08Which pays a better dividend — SBDS or COLM or YETI or AMZN or WMT?
In this comparison, COLM (2.
1% yield), WMT (0. 7% yield) pay a dividend. SBDS, YETI, AMZN do not pay a meaningful dividend and should not be held primarily for income.
09Is SBDS or COLM or YETI or AMZN or WMT better for a retirement portfolio?
For long-horizon retirement investors, Walmart Inc.
(WMT) is the stronger choice — it scores higher on the combination of lower volatility, dividend reliability, and long-term compounding (low volatility (β 0. 11), 0. 7% yield, +542. 5% 10Y return). YETI Holdings, Inc. (YETI) carries a higher beta of 1. 90 — meaning larger drawdowns in market downturns, which matters significantly when you cannot wait years for a recovery. Both have compounded well over 10 years (WMT: +542. 5%, YETI: +125. 5%), confirming both are viable long-term holds — but the lower-volatility option typically results in less emotional selling during corrections. Retirement portfolios generally favour predictability over maximum returns. Consult a financial advisor before making allocation decisions.
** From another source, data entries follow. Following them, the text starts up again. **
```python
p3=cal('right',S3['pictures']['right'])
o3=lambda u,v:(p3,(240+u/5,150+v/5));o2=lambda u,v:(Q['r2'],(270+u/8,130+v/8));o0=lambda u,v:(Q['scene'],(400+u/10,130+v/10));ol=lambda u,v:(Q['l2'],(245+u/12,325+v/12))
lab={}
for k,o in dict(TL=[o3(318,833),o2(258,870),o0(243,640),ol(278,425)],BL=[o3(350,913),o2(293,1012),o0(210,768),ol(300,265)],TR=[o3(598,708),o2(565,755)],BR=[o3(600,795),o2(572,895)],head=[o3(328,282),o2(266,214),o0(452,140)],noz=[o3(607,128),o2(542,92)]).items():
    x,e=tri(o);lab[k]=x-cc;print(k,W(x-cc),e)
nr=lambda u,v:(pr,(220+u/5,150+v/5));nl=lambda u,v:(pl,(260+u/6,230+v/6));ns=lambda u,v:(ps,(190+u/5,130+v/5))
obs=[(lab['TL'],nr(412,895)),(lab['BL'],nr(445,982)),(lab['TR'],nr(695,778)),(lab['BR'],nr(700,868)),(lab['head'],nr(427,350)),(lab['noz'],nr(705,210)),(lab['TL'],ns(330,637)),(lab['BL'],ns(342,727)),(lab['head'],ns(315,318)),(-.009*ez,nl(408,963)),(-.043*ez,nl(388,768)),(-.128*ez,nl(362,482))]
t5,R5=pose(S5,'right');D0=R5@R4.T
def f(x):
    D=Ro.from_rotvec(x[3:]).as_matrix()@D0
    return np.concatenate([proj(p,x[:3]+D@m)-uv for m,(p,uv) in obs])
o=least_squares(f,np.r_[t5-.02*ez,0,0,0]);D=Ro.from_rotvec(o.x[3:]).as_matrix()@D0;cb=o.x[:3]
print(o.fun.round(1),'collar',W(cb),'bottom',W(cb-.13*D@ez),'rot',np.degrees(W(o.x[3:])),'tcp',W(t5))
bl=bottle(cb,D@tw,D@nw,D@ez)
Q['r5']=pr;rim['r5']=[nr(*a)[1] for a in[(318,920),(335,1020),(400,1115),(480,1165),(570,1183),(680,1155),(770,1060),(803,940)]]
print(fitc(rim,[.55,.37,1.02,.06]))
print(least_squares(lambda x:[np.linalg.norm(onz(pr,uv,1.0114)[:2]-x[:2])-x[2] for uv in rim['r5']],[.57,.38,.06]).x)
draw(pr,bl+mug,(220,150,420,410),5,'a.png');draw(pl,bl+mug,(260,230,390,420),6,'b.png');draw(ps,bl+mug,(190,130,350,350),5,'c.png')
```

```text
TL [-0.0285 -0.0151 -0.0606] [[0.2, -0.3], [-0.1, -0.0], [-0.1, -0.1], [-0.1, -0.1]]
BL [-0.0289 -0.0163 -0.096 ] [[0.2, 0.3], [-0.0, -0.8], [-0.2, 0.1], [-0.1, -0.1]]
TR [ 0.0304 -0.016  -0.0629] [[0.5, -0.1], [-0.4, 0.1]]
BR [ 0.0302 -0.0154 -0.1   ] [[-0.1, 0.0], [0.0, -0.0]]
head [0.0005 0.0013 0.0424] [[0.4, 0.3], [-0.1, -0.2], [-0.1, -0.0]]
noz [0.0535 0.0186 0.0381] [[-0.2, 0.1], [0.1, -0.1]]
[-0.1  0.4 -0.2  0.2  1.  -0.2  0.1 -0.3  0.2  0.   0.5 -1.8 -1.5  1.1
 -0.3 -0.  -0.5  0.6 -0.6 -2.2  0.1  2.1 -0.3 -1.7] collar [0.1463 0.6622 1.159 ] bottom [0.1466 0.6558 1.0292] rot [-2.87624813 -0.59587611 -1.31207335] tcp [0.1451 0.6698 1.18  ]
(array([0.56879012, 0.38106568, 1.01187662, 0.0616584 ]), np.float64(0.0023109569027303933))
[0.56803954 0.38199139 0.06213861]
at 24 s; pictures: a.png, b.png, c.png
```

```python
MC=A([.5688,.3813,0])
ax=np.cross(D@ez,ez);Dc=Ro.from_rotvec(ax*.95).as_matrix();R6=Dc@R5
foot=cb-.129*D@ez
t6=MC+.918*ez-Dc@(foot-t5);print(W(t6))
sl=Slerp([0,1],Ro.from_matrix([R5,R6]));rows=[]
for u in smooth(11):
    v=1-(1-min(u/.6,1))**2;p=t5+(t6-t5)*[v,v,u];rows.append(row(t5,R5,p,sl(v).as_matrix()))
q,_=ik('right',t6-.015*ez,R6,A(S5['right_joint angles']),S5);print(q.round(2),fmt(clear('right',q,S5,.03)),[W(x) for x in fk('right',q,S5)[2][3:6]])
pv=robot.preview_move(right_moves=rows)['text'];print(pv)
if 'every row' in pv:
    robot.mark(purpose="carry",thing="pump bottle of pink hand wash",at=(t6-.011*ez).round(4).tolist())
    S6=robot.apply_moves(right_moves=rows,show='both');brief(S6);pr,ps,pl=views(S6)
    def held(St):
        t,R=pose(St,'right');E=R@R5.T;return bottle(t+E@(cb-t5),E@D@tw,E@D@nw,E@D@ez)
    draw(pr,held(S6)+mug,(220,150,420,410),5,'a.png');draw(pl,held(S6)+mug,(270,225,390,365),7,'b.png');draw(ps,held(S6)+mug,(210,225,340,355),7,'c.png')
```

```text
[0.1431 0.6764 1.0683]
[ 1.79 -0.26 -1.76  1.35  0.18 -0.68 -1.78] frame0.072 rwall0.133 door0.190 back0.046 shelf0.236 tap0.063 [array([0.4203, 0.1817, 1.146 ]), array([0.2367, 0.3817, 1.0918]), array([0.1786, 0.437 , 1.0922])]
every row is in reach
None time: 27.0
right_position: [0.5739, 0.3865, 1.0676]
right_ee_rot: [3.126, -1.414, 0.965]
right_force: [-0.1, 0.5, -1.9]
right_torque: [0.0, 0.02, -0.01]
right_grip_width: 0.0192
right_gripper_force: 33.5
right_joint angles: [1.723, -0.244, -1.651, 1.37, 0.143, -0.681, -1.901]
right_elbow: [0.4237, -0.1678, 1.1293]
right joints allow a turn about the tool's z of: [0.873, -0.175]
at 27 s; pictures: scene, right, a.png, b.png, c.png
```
10What are the main differences between SBDS and COLM and YETI and AMZN and WMT?
These companies operate in different sectors (SBDS (Consumer Cyclical) and COLM (Consumer Cyclical) and YETI (Consumer Cyclical) and AMZN (Consumer Cyclical) and WMT (Consumer Defensive)), which means they face different economic cycles, regulatory environments, and macro sensitivities — making direct comparison nuanced.
In terms of investment character: SBDS is a small-cap quality compounder stock; COLM is a small-cap deep-value stock; YETI is a small-cap quality compounder stock; AMZN is a mega-cap quality compounder stock; WMT is a mega-cap quality compounder stock. COLM, WMT pay a dividend while SBDS, YETI, AMZN do not, making them suitable for different income and tax situations. These fundamental differences mean investors should not choose between them on a single metric — the "better stock" depends entirely on which of these characteristics aligns with your investment strategy.